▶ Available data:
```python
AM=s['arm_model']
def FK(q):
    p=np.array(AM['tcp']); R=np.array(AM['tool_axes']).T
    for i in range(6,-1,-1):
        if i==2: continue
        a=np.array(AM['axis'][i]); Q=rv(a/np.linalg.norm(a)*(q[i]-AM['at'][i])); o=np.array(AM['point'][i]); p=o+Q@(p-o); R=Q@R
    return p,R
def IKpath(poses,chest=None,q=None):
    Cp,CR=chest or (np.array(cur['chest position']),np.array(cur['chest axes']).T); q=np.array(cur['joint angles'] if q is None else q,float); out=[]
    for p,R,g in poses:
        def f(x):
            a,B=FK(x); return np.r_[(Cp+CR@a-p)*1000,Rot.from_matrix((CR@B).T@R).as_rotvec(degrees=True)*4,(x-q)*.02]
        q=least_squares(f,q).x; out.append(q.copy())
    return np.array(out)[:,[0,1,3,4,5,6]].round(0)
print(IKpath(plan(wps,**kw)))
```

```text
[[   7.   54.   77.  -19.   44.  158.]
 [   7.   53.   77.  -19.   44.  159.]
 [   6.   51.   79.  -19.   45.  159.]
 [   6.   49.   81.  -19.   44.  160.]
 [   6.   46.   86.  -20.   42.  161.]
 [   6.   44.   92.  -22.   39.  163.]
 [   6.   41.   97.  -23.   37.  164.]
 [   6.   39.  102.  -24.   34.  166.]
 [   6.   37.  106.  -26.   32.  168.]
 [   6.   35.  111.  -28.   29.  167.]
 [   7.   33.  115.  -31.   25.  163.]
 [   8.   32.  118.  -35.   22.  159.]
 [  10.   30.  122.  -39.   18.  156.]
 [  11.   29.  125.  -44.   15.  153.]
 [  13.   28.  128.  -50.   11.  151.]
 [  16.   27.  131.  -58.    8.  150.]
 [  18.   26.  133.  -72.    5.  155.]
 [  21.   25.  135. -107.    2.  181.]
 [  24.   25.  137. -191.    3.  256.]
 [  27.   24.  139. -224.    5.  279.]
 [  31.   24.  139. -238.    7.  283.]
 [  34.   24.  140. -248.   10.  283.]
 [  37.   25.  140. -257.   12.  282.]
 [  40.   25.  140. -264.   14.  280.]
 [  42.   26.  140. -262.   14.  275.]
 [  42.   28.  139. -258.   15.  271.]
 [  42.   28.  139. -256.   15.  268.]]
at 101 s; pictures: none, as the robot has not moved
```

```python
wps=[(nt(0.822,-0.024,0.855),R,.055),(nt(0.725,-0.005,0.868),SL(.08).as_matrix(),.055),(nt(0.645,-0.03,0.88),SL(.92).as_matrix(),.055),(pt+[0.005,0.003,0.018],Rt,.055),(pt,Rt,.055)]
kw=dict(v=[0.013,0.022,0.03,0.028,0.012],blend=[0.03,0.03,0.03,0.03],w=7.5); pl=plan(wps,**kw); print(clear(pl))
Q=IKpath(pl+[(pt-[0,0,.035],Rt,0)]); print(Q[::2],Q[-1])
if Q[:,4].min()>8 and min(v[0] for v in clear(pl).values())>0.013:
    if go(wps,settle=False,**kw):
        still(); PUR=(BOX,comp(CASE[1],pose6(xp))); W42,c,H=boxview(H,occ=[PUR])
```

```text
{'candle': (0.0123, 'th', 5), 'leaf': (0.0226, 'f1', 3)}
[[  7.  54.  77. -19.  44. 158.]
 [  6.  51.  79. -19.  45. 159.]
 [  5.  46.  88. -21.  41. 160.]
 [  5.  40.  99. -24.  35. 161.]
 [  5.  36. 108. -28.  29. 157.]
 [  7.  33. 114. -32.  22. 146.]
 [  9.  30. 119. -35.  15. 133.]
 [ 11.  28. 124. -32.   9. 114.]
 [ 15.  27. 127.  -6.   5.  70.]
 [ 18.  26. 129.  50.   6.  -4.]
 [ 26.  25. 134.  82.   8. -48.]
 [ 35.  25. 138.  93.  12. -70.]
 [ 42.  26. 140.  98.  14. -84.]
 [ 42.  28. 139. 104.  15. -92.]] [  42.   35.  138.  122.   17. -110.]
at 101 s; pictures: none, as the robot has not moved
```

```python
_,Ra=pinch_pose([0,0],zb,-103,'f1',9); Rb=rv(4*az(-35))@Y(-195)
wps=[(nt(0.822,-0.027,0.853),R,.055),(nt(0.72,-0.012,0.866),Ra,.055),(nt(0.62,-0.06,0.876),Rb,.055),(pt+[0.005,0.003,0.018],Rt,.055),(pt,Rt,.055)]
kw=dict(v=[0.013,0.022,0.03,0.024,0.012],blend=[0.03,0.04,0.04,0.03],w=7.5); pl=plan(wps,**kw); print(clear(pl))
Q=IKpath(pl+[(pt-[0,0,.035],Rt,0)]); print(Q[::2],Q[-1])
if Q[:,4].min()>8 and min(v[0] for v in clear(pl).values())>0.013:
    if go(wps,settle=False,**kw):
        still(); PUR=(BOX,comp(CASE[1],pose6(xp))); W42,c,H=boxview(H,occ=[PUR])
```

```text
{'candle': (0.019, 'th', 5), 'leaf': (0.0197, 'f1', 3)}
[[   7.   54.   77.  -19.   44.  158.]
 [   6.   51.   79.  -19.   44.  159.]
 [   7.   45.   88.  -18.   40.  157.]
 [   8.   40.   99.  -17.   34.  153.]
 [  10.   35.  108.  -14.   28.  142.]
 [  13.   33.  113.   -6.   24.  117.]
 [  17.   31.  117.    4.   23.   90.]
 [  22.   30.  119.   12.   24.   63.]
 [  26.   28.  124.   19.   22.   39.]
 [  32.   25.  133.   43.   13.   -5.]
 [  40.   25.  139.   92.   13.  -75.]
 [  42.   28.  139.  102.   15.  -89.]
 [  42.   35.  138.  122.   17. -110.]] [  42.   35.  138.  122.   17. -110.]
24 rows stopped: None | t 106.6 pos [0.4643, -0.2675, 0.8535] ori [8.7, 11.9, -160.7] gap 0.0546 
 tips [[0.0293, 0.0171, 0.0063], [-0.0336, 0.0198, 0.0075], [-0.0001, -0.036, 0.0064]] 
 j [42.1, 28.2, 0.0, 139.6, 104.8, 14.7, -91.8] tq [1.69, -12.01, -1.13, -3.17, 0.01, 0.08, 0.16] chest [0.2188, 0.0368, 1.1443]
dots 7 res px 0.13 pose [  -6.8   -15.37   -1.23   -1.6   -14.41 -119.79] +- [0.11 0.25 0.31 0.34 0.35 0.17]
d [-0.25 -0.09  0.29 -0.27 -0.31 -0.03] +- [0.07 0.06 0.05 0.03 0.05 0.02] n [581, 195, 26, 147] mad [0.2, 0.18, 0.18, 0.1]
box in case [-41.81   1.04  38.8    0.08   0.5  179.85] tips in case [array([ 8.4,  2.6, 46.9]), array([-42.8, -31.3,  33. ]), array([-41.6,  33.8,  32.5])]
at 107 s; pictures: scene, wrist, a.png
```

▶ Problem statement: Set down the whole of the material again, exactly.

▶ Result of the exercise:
```python
AM=s['arm_model']
def FK(q):
    p=np.array(AM['tcp']); R=np.array(AM['tool_axes']).T
    for i in range(6,-1,-1):
        if i==2: continue
        a=np.array(AM['axis'][i]); Q=rv(a/np.linalg.norm(a)*(q[i]-AM['at'][i])); o=np.array(AM['point'][i]); p=o+Q@(p-o); R=Q@R
    return p,R
def IKpath(poses,chest=None,q=None):
    Cp,CR=chest or (np.array(cur['chest position']),np.array(cur['chest axes']).T); q=np.array(cur['joint angles'] if q is None else q,float); out=[]
    for p,R,g in poses:
        def f(x):
            a,B=FK(x); return np.r_[(Cp+CR@a-p)*1000,Rot.from_matrix((CR@B).T@R).as_rotvec(degrees=True)*4,(x-q)*.02]
        q=least_squares(f,q).x; out.append(q.copy())
    return np.array(out)[:,[0,1,3,4,5,6]].round(0)
print(IKpath(plan(wps,**kw)))
```

```text
[[   7.   54.   77.  -19.   44.  158.]
 [   7.   53.   77.  -19.   44.  159.]
 [   6.   51.   79.  -19.   45.  159.]
 [   6.   49.   81.  -19.   44.  160.]
 [   6.   46.   86.  -20.   42.  161.]
 [   6.   44.   92.  -22.   39.  163.]
 [   6.   41.   97.  -23.   37.  164.]
 [   6.   39.  102.  -24.   34.  166.]
 [   6.   37.  106.  -26.   32.  168.]
 [   6.   35.  111.  -28.   29.  167.]
 [   7.   33.  115.  -31.   25.  163.]
 [   8.   32.  118.  -35.   22.  159.]
 [  10.   30.  122.  -39.   18.  156.]
 [  11.   29.  125.  -44.   15.  153.]
 [  13.   28.  128.  -50.   11.  151.]
 [  16.   27.  131.  -58.    8.  150.]
 [  18.   26.  133.  -72.    5.  155.]
 [  21.   25.  135. -107.    2.  181.]
 [  24.   25.  137. -191.    3.  256.]
 [  27.   24.  139. -224.    5.  279.]
 [  31.   24.  139. -238.    7.  283.]
 [  34.   24.  140. -248.   10.  283.]
 [  37.   25.  140. -257.   12.  282.]
 [  40.   25.  140. -264.   14.  280.]
 [  42.   26.  140. -262.   14.  275.]
 [  42.   28.  139. -258.   15.  271.]
 [  42.   28.  139. -256.   15.  268.]]
at 101 s; pictures: none, as the robot has not moved
```

```python
wps=[(nt(0.822,-0.024,0.855),R,.055),(nt(0.725,-0.005,0.868),SL(.08).as_matrix(),.055),(nt(0.645,-0.03,0.88),SL(.92).as_matrix(),.055),(pt+[0.005,0.003,0.018],Rt,.055),(pt,Rt,.055)]
kw=dict(v=[0.013,0.022,0.03,0.028,0.012],blend=[0.03,0.03,0.03,0.03],w=7.5); pl=plan(wps,**kw); print(clear(pl))
Q=IKpath(pl+[(pt-[0,0,.035],Rt,0)]); print(Q[::2],Q[-1])
if Q[:,4].min()>8 and min(v[0] for v in clear(pl).values())>0.013:
    if go(wps,settle=False,**kw):
        still(); PUR=(BOX,comp(CASE[1],pose6(xp))); W42,c,H=boxview(H,occ=[PUR])
```

```text
{'candle': (0.0123, 'th', 5), 'leaf': (0.0226, 'f1', 3)}
[[  7.  54.  77. -19.  44. 158.]
 [  6.  51.  79. -19.  45. 159.]
 [  5.  46.  88. -21.  41. 160.]
 [  5.  40.  99. -24.  35. 161.]
 [  5.  36. 108. -28.  29. 157.]
 [  7.  33. 114. -32.  22. 146.]
 [  9.  30. 119. -35.  15. 133.]
 [ 11.  28. 124. -32.   9. 114.]
 [ 15.  27. 127.  -6.   5.  70.]
 [ 18.  26. 129.  50.   6.  -4.]
 [ 26.  25. 134.  82.   8. -48.]
 [ 35.  25. 138.  93.  12. -70.]
 [ 42.  26. 140.  98.  14. -84.]
 [ 42.  28. 139. 104.  15. -92.]] [  42.   35.  138.  122.   17. -110.]
at 101 s; pictures: none, as the robot has not moved
```

```python
_,Ra=pinch_pose([0,0],zb,-103,'f1',9); Rb=rv(4*az(-35))@Y(-195)
wps=[(nt(0.822,-0.027,0.853),R,.055),(nt(0.72,-0.012,0.866),Ra,.055),(nt(0.62,-0.06,0.876),Rb,.055),(pt+[0.005,0.003,0.018],Rt,.055),(pt,Rt,.055)]
kw=dict(v=[0.013,0.022,0.03,0.024,0.012],blend=[0.03,0.04,0.04,0.03],w=7.5); pl=plan(wps,**kw); print(clear(pl))
Q=IKpath(pl+[(pt-[0,0,.035],Rt,0)]); print(Q[::2],Q[-1])
if Q[:,4].min()>8 and min(v[0] for v in clear(pl).values())>0.013:
    if go(wps,settle=False,**kw):
        still(); PUR=(BOX,comp(CASE[1],pose6(xp))); W42,c,H=boxview(H,occ=[PUR])
```

```text
{'candle': (0.019, 'th', 5), 'leaf': (0.0197, 'f1', 3)}
[[   7.   54.   77.  -19.   44.  158.]
 [   6.   51.   79.  -19.   44.  159.]
 [   7.   45.   88.  -18.   40.  157.]
 [   8.   40.   99.  -17.   34.  153.]
 [  10.   35.  108.  -14.   28.  142.]
 [  13.   33.  113.   -6.   24.  117.]
 [  17.   31.  117.    4.   23.   90.]
 [  22.   30.  119.   12.   24.   63.]
 [  26.   28.  124.   19.   22.   39.]
 [  32.   25.  133.   43.   13.   -5.]
 [  40.   25.  139.   92.   13.  -75.]
 [  42.   28.  139.  102.   15.  -89.]
 [  42.   35.  138.  122.   17. -110.]] [  42.   35.  138.  122.   17. -110.]
24 rows stopped: None | t 106.6 pos [0.4643, -0.2675, 0.8535] ori [8.7, 11.9, -160.7] gap 0.0546 
 tips [[0.0293, 0.0171, 0.0063], [-0.0336, 0.0198, 0.0075], [-0.0001, -0.036, 0.0064]] 
 j [42.1, 28.2, 0.0, 139.6, 104.8, 14.7, -91.8] tq [1.69, -12.01, -1.13, -3.17, 0.01, 0.08, 0.16] chest [0.2188, 0.0368, 1.1443]
dots 7 res px 0.13 pose [  -6.8   -15.37   -1.23   -1.6   -14.41 -119.79] +- [0.11 0.25 0.31 0.34 0.35 0.17]
d [-0.25 -0.09  0.29 -0.27 -0.31 -0.03] +- [0.07 0.06 0.05 0.03 0.05 0.02] n [581, 195, 26, 147] mad [0.2, 0.18, 0.18, 0.1]
box in case [-41.81   1.04  38.8    0.08   0.5  179.85] tips in case [array([ 8.4,  2.6, 46.9]), array([-42.8, -31.3,  33. ]), array([-41.6,  33.8,  32.5])]
at 107 s; pictures: scene, wrist, a.png
```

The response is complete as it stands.